Pet Snake
COMMON NAME: Snake - Boas, Pythons andmany others
SCIENTIFIC NAME :Commonly kept snakes of the genera Boa, Python, Natrix, Elaphe, etc.
DISTRIBUTION : Worldwide except for the Arctic, Antarctic and one or two places such as Ireland
HABITAT : Forest, grassland, desert - pretty well everywhere
ADULT SIZE : 25 cm-8 m(10 in-26 ft)
GENERAL: The majority of snakes are to be found in the tropics, and the further you travel from the equator the less species will you find, as snakes need warmth to operate, which is why they hibernate during the winter in temperate parts of the world. Some species of snake live in trees, some on the ground and some even spend their lives in the sea. Only about ten per cent of species of snake are venomous, and many of those are not lethal to humans. Many snakes are nocturnal.

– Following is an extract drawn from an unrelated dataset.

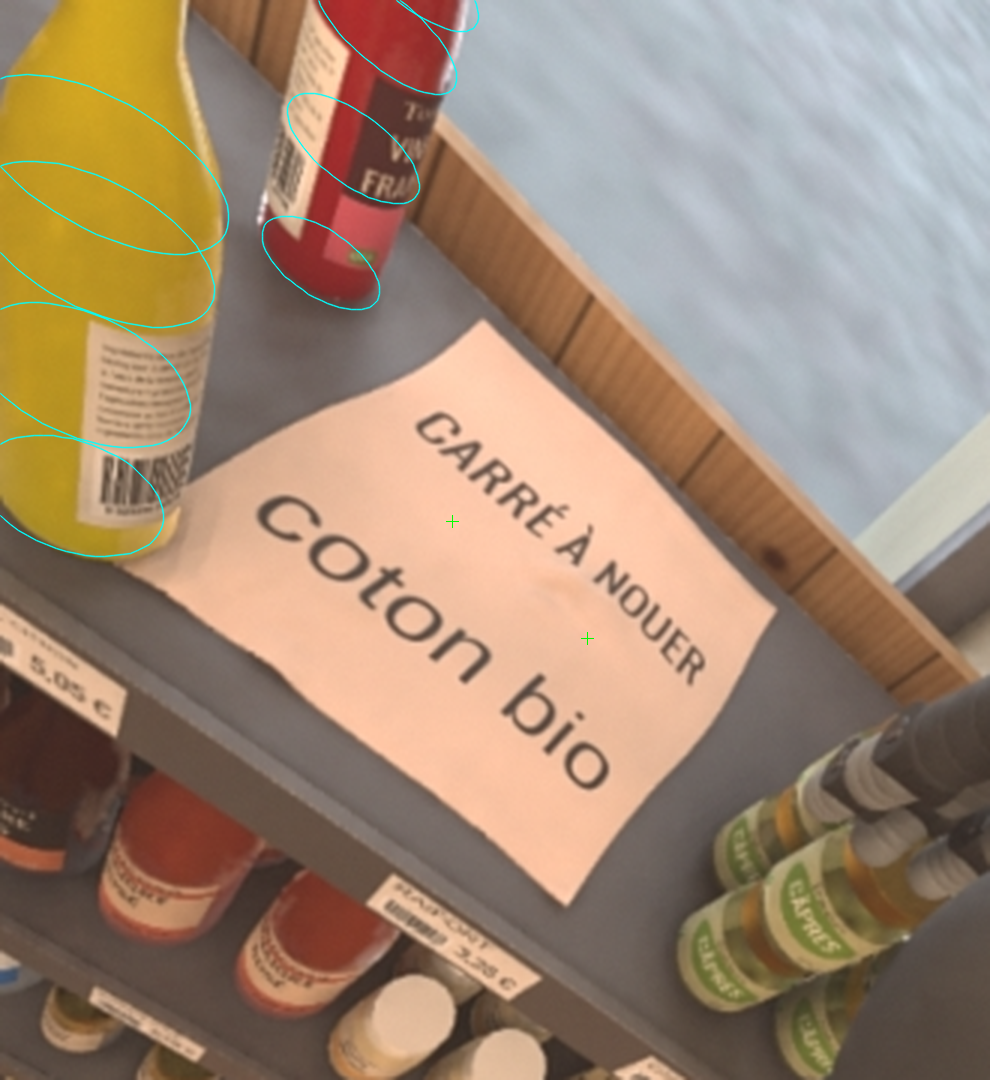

Snakes are good animals to keep as pets, but keeping snakes should not be undertaken lightly. Like all animals there are aspects of their husbandry that can present problems and somebody taking on a snake must understand this, but the right snake is an even better pet, in my opinion, than the more commonly kept cats, dogs and ponies. Always remember that every single snake in the world is a born escapologist, which will somehow manage to squeeze through the tiniest space. If one does escape there is a pretty good chance that you will recover it if you think intelligently. First of all consider whether the snake is terrestrial or arboreal. If it is a tree-living specimen it will try to move upwards while some-thing like a Python will get down to the floor as soon as it can. The next thing to look for is the nearest dark hole and after that, somewhere warm. Even if you do not find your snake immediately do not despair; it is amazing how many of them turn up weeks later.

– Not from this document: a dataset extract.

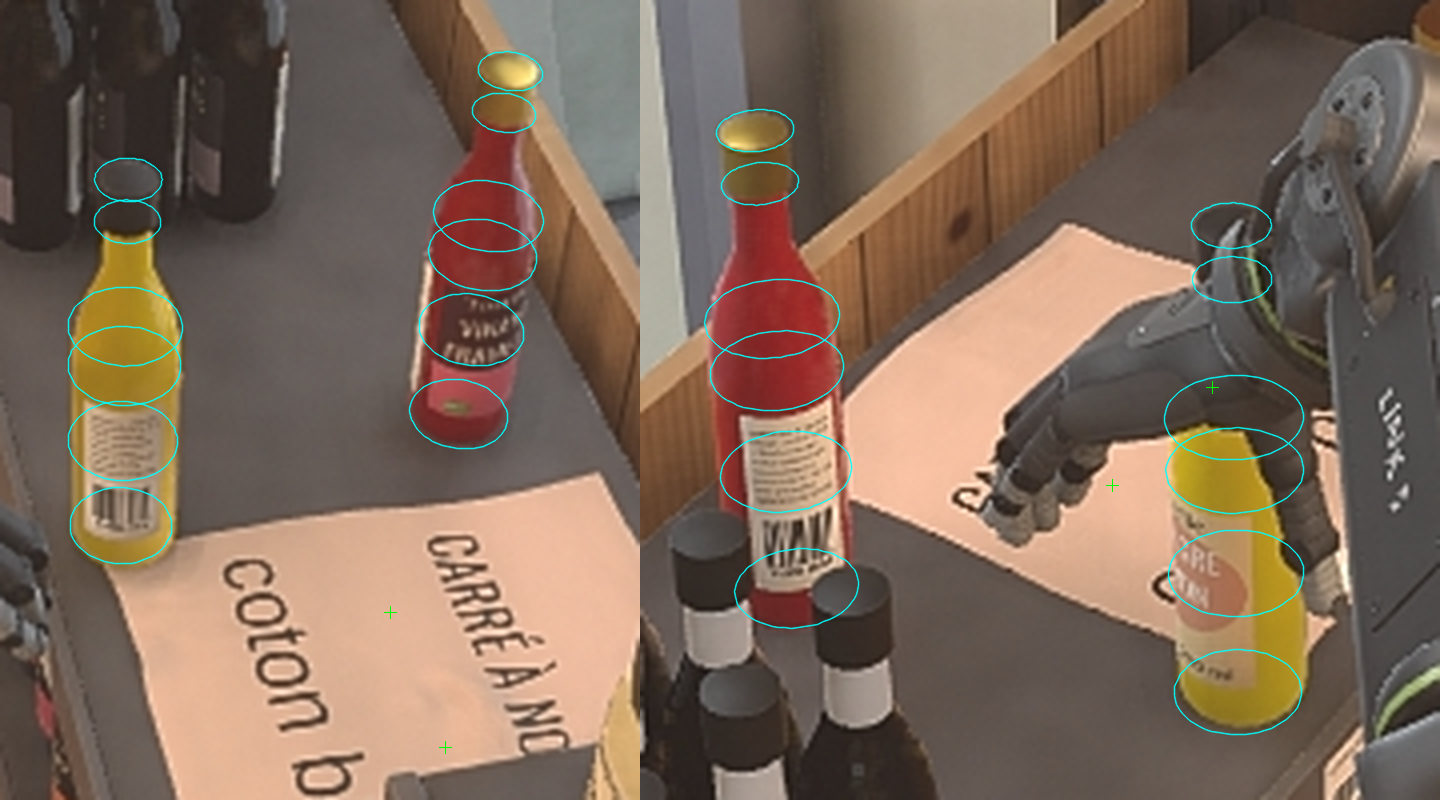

When you are looking for a snake to buy, leave Grass Snakes alone. It is tempting to start with one because they are familiar, a reasonable size and fairly inexpensive, but believe me, they are not for beginners and if it is to be your first snake you will probably lose it fairly soon. The best first snake of all is a young Boa Constrictor or python. They are small, easy to handle, beautiful and a pleasure to look at, but if you like the idea of a Reticulate Python, think carefully. They can be snappy beasts, and although that will not matter now, a bite from a 3 m (10 ft) specimen is best avoided. Indian Pythons, Ball Pythons and African Pythons are better. If you are bitten by your snake the damage is usually minimal - no worse than the pricks and scratches you get when you are out collecting blackberries. Handle a large, angry snake than a small, angry cat any day of the year.
Every so often your snake will slough, or change its skin. A few days before this happens the eyes will go cloudy and the snake will not feed and might strike at you because it cannot see too clearly. Then one day it will rub its nose on a conveniently rough surface to loosen the old skin, and over the next several minutes the snake will haul himself out from it, usually leaving a complete, inside out snakeskin, which you should remove. The snake will look particularly beautiful after a slough and will probably be ready for a drink and possibly a meal. The interval between sloughs varies enormously between a few weeks and several months.

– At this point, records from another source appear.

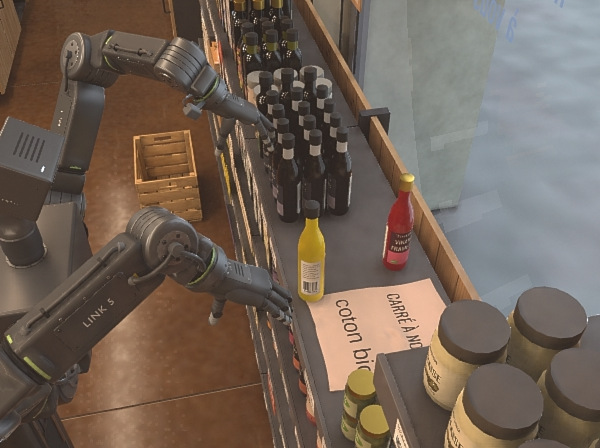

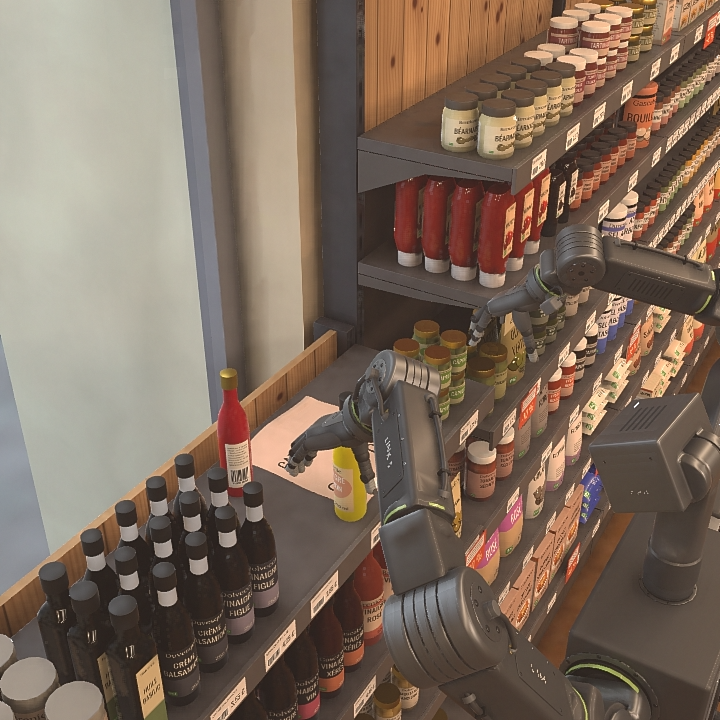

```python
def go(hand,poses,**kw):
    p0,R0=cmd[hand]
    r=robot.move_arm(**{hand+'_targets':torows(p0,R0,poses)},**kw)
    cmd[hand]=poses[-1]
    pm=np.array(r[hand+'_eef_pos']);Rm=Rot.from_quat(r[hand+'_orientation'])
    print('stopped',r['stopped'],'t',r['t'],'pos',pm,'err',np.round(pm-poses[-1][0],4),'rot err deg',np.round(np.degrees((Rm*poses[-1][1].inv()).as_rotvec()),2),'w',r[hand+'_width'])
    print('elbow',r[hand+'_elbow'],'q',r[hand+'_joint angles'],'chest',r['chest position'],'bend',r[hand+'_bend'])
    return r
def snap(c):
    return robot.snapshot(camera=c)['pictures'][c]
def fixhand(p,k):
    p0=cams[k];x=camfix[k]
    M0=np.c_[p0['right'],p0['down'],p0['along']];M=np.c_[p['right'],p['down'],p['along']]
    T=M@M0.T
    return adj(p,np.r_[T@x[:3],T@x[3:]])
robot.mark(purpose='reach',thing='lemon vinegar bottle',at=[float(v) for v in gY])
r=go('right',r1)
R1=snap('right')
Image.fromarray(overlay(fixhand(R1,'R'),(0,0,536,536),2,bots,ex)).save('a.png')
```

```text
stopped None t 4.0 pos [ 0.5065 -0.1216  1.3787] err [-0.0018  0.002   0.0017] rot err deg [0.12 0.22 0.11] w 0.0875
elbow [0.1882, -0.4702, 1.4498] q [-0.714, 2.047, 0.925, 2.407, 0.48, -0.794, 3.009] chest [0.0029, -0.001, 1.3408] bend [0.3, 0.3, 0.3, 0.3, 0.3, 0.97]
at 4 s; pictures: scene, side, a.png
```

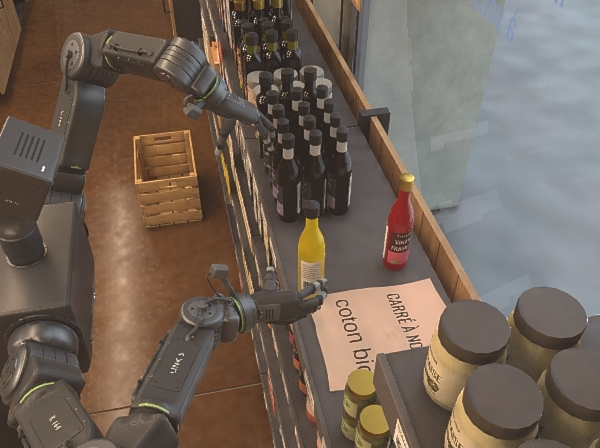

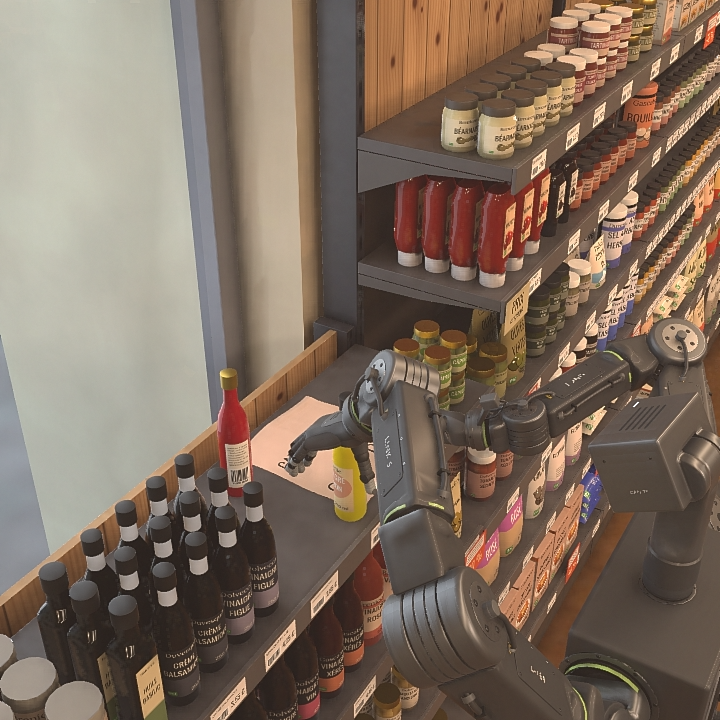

FOOD : With one or two rare exceptions, wild snakes kill and eat animals of a suitable size. Some species will take almost anything, whereas other have highly specific tastes in food and these must be borne in mind with captive specimens.
A young snake will need feeding frequently, perhaps several times a week, but as it grows the interval between feeds will decrease (though often it is not constant), and sometimes a snake will fast for months. By law, all rodents, chicks and other similar food must be dead when it is offered to a snake.
HOUSING : Most captive snakes are kept in aquarium tanks, glass shop counters or something similar. They ought to be of adequate size - bigger than they often are. The cage furnishings will depend on the type of snake, but typically the floor should be covered with a thick layer of sheets of plain newsprint, or perhaps gravel or peat but never sand) and a variety of perches, rocks and hiding places. Some snakes need holes that are so small they can feel the sides when they are resting inside. A good heavy water dish that cannot be tipped over must be provided and the cage should be heated to between 26°-32°C (80-90T), depending on the species of snake. It is not a good idea to provide the heating by means of a light bulb for more than a short while as there is evidence that this could be harmful. Ceramic heater bulbs, soil-warming cables or something of the sort should provide the heat, and a light used only as a light source. Whatever heat source you use, put it at one end of the cage so that the snake can move to a cooler place if it wishes. Do make sure that the snake cannot burn itself by making a wire mesh cage around light bulbs and heaters. Ultraviolet light in small doses is vital, but the constant use of UV is linked with skin tumors and eye problems.
BREEDING : Just occasionally a snake is imported which gives birth after you have obtained her, but until recently hardly any captive breeding was being done. Fortunately, today more and more snakes are being produced in captivity, and about three years ago someone in Nottinghamshire was accepted on a government enterprise allowance scheme to breed snakes commercially. So, if you look after your snakes carefully and sensitively and keep proper records, there is a good chance that you might be able to breed from them.